Elles sortent enfin des toilettes en riant. J'aurais dû me méfier de leur fausse sincérité. Je me sens extrêmement mal par rapport aux paroles de Brianna. Je veux juste me faire une nouvelle amie ici, mais je me suis trompée.À la fin des cours, je rate mon dernier bus et plus aucun bus ne vient avant 18 heures. Je décide donc de prendre un taxi. Arrivée devant chez moi avec déception, je paie 20 dollars.

En entrant discrètement, je vois des tas de cartons déjà emballés. La maison est vide, il n'y a plus rien. Je cherche mon père partout en criant, et il me répond :

- Ah, Serena, tu es enfin là ! dit-il avec enthousiasme.

- Oui, mais pourquoi emballer nos affaires ?

- Nous allons déménager ! Je vais ouvrir mon tout premier restaurant là-bas.

- Sérieux ? On va déménager, tu ne m'as jamais rien dit.

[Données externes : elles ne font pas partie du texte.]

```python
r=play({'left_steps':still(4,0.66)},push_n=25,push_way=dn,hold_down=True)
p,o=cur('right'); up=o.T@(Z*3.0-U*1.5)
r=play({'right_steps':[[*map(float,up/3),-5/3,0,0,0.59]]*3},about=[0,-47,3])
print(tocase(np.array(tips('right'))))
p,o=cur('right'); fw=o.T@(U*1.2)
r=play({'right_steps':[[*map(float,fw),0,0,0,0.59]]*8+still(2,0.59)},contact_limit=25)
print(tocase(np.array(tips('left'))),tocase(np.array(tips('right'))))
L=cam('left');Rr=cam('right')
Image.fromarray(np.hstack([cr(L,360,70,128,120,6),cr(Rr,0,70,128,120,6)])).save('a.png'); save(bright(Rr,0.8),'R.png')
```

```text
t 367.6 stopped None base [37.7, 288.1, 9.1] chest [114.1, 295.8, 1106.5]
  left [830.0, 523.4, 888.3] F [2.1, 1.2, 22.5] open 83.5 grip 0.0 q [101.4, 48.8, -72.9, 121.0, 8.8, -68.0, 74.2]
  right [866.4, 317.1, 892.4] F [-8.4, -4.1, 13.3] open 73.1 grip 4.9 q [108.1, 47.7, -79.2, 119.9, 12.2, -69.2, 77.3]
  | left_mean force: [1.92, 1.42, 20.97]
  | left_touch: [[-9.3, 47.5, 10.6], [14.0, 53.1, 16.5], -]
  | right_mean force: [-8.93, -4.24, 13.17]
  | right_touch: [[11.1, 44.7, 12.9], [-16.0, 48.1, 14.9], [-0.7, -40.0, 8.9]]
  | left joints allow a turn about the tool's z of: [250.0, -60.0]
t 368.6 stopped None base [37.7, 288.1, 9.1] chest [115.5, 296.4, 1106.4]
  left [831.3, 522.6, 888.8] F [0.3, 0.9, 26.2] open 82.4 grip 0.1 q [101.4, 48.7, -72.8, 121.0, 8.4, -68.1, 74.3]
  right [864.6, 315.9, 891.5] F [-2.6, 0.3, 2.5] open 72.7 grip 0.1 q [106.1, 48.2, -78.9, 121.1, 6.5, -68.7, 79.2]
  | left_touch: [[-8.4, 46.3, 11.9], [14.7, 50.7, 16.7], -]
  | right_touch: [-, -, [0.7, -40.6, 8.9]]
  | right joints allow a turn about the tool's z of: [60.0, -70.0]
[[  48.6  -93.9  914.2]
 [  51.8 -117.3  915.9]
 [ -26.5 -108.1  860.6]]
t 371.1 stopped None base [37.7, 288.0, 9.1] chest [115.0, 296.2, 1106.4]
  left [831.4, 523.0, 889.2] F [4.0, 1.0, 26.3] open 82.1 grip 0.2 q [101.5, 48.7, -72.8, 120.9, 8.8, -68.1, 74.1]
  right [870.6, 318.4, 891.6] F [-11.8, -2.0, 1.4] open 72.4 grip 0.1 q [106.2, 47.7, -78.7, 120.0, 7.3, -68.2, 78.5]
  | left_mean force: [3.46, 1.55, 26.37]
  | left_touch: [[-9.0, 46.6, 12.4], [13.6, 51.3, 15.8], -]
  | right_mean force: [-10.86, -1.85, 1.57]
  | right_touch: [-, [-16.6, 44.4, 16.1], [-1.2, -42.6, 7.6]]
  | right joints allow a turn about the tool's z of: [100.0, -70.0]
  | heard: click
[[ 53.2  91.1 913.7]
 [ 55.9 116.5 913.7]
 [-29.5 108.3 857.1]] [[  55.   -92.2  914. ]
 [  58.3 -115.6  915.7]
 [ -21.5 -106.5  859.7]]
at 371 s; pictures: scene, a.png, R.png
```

- Oui, désolé, je voulais te faire une surprise. Prépare tes affaires, on y va dès maintenant.

- Déjà ? D'accord, j'arrive, je te rejoins dans la voiture.

Je vais enfin changer de lycée et retrouver mon rôle habituel : la fille discrète au fond de la classe, prenant des notes. Gravissant les larges escaliers de notre vieille maison, chargée de cartons remplis de souvenirs, je me dirigeais vers ma chambre, remplie d'anticipation pour cette nouvelle étape de ma vie. Les murs nus et les placards vides témoignent de notre départ imminent.Je prends tout ce dont j'ai besoin pour le long trajet en voiture qui m'attend : une boîte contenant mes livres préférés, un sac avec mes vêtements préférés soigneusement pliés, et mon carnet de croquis, toujours à portée de main pour capturer de nouvelles inspirations.

Après avoir fini de rassembler mes affaires, je rejoins mon père à l'extérieur.Il est en train de ranger quelques cartons dans le coffre déjà plein, tandis que d'autres sont posés sur les sièges arrière de la voiture. Les derniers articles sont soigneusement empilés dans le camion de déménagement stationné à côté de notre entrée. Son visage reflète à la fois l'excitation et la nostalgie alors que nous nous apprêtons à quitter cette maison qui a été notre foyer pendant tant d'années.Je suis impatiente de tout recommencer à zéro, de fuir ce lycée maudit avec ses rumeurs stupides et le harcèlement que j'ai subi. L'idée de découvrir une nouvelle ville et de rencontrer de nouvelles personnes me remplit à la fois d'excitation et d'appréhension.

Je me demande comment sont les gens de cette petite ville, surtout les élèves de mon futur lycée. Malgré tout, une pointe de peur persiste : celle de me faire harceler à nouveau, une peur que je tente de repousser à chaque pensée positive sur cette nouvelle étape de ma vie.